Department of Rehabilitation Medicine, Jiangsu Shengze Hospital affiliated to Nanjing Medical University, Suzhou, Jiangsu 215228,China.
J Biomed Res. 2022 Feb 15;36(2):127-140. doi: 10.7555/JBR.36.20210109.
This study aimed to investigate the effect and mechanism of valproic acid (VPA) on the neurosphere formation in rat embryonic cortical cells. We used free-floating neurosphere formation as a model system to evaluate the VPA on the proliferation of neural stem cells (NSCs). We found a time- and dose-dependent increase in neurosphere formation and NSC proliferation after VPA treatment. Further RNA-seq analysis demonstrated that the upregulated TGFβ1 signaling might attribute to the effect of VPA on the neurosphere formation and NSC proliferation. Consistently, the neurosphere formation and NSC proliferation were blocked by the treatment with SB431542, an inhibitor of TGFβ1 receptor. Moreover, in a coculture system, NSCs treated with VPA significantly reduced the oxygen-glucose deprivation-induced neuronal apoptosis.

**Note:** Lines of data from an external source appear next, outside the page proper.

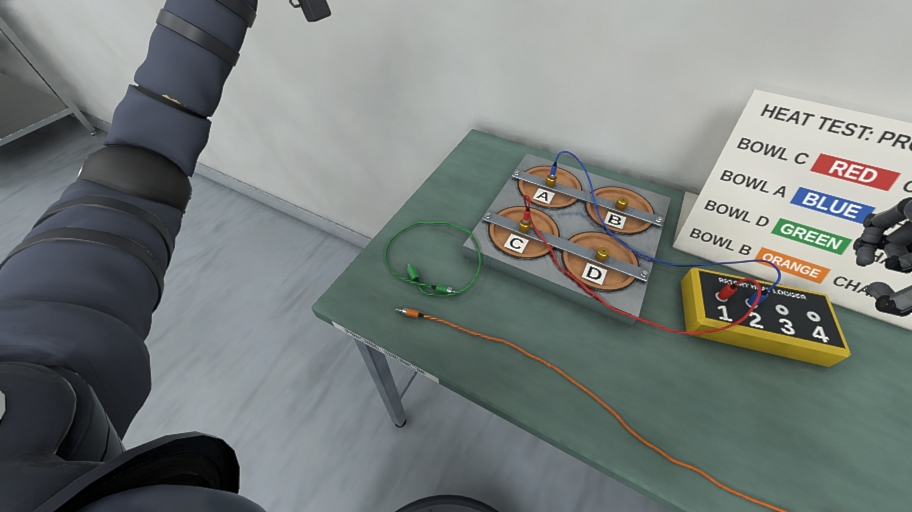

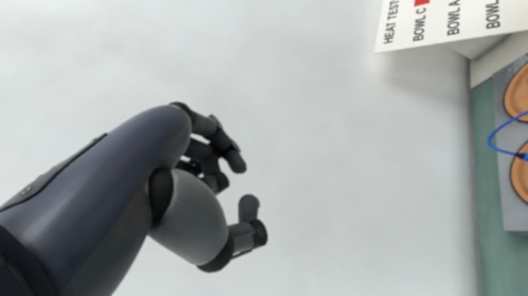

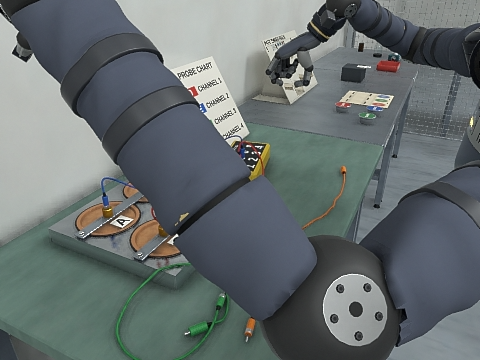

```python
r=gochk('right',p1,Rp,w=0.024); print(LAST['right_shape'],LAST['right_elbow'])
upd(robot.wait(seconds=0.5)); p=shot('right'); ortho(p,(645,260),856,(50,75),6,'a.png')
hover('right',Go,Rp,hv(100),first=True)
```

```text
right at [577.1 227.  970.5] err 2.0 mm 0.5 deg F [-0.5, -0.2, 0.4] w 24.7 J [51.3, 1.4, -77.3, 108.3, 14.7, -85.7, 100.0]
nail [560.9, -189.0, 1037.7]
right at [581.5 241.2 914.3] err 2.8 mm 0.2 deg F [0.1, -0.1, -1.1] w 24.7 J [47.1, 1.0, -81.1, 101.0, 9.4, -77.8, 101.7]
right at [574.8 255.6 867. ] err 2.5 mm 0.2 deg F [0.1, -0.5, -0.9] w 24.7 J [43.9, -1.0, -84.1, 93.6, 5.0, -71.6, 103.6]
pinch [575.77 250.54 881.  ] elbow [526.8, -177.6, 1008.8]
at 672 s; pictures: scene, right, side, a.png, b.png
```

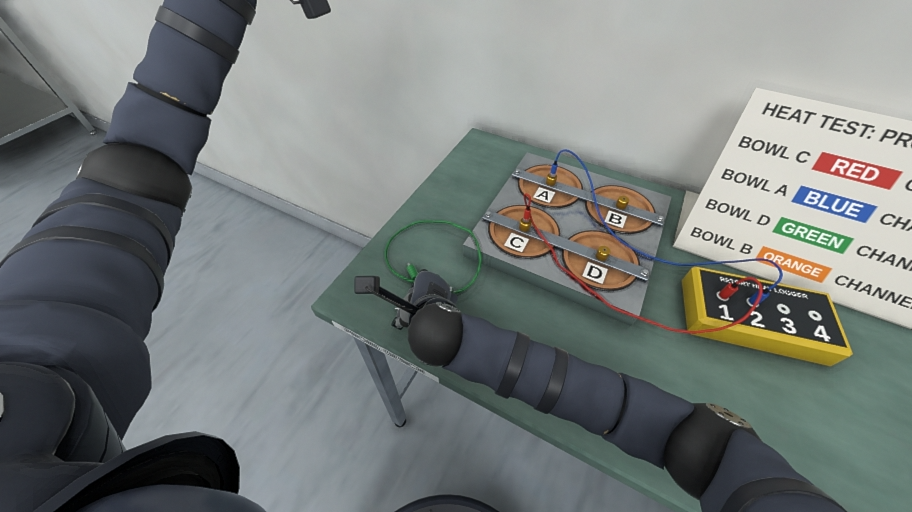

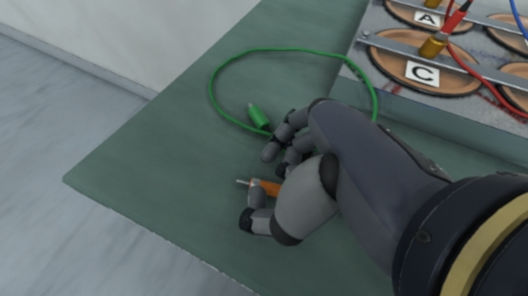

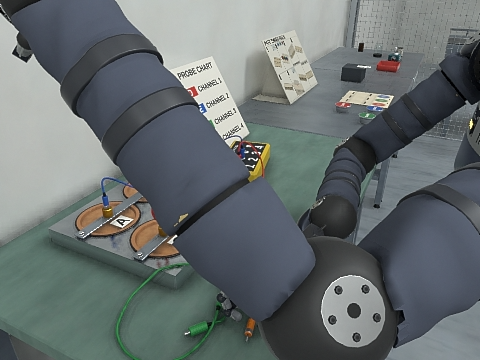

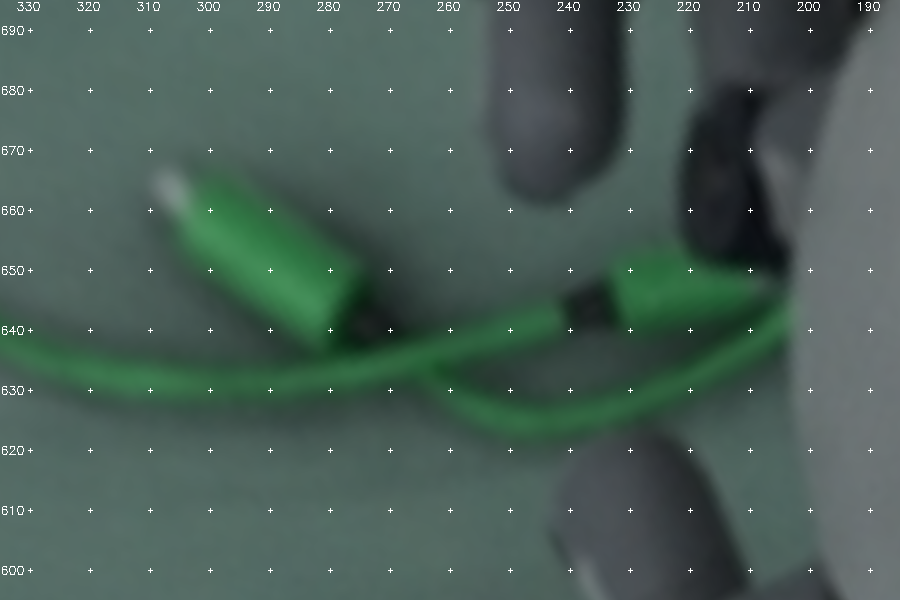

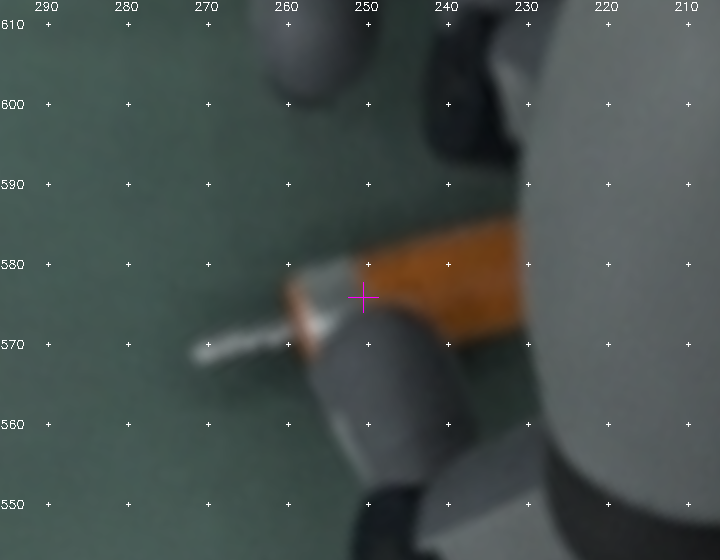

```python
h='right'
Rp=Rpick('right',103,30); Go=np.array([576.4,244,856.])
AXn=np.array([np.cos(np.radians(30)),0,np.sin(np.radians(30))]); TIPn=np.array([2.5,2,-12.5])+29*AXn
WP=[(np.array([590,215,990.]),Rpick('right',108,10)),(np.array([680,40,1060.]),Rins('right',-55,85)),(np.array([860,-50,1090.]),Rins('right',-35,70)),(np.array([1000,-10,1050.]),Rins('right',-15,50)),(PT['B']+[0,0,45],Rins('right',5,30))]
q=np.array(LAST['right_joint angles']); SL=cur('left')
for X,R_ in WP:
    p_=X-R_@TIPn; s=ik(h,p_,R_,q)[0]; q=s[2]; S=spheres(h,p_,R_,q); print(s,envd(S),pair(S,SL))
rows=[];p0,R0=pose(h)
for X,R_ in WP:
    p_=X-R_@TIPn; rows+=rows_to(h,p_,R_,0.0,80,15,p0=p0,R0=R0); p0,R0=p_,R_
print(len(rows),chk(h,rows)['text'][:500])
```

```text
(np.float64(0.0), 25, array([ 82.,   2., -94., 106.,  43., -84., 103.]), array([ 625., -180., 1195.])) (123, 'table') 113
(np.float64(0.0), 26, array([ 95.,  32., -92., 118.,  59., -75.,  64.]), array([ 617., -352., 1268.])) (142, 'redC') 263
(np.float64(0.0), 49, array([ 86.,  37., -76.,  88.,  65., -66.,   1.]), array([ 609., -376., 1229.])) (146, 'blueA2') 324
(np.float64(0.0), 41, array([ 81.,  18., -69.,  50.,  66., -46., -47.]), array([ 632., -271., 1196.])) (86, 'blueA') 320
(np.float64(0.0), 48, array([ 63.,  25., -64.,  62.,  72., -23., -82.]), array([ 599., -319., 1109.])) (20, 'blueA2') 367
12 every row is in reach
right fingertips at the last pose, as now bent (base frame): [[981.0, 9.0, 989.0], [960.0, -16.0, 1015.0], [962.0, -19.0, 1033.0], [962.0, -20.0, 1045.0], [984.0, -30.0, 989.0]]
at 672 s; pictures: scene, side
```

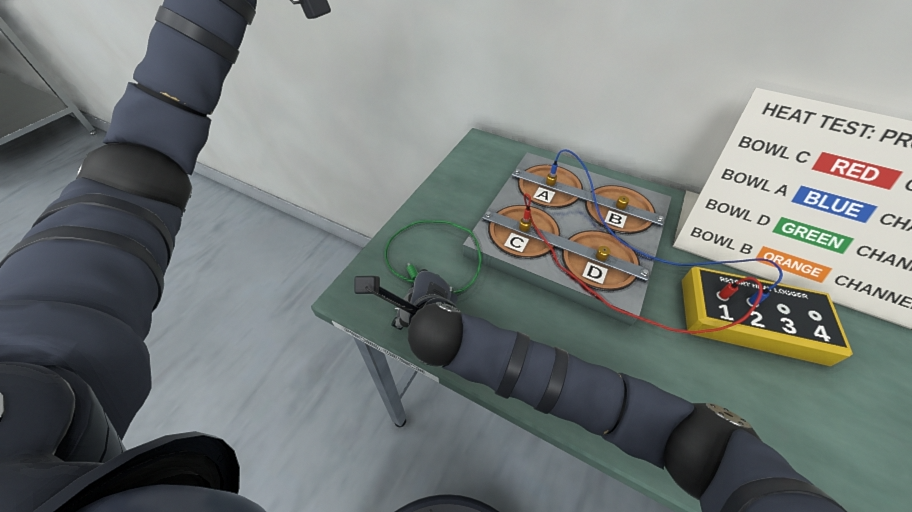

Taken together, our results showed that VPA could enhance neurosphere formation and NSC proliferation by activating TGFβ1, which might be a novel therapeutic strategy for neurological disorders.

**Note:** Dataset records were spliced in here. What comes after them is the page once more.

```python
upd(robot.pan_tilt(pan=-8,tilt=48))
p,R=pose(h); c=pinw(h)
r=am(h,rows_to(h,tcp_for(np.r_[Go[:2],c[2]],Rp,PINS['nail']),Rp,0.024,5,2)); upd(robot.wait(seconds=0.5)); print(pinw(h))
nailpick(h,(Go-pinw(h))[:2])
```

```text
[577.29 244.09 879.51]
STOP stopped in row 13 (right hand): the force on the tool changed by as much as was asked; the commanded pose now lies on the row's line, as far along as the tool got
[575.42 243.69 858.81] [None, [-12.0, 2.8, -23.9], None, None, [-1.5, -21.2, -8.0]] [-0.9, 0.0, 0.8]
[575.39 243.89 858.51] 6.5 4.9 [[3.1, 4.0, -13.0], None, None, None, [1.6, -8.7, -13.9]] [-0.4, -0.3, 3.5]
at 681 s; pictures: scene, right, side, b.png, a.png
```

本研究旨在探讨丙戊酸(VPA)对大鼠胚胎皮质细胞神经球形成的影响及其机制。我们采用悬浮神经球形成作为模型系统来评估VPA对神经干细胞(NSCs)增殖的作用。我们发现VPA处理后神经球形成和NSCs增殖呈时间和剂量依赖性增加。进一步的RNA测序分析表明,上调的TGFβ1信号可能是VPA对神经球形成和NSCs增殖产生影响的原因。同样,用TGFβ1受体抑制剂SB431542处理可阻断神经球形成和NSCs增殖。此外,在共培养系统中,用VPA处理的NSCs显著减少了氧-葡萄糖剥夺诱导的神经元凋亡。综上所述,我们的结果表明VPA可通过激活TGFβ1增强神经球形成和NSCs增殖,这可能是一种治疗神经系统疾病的新策略。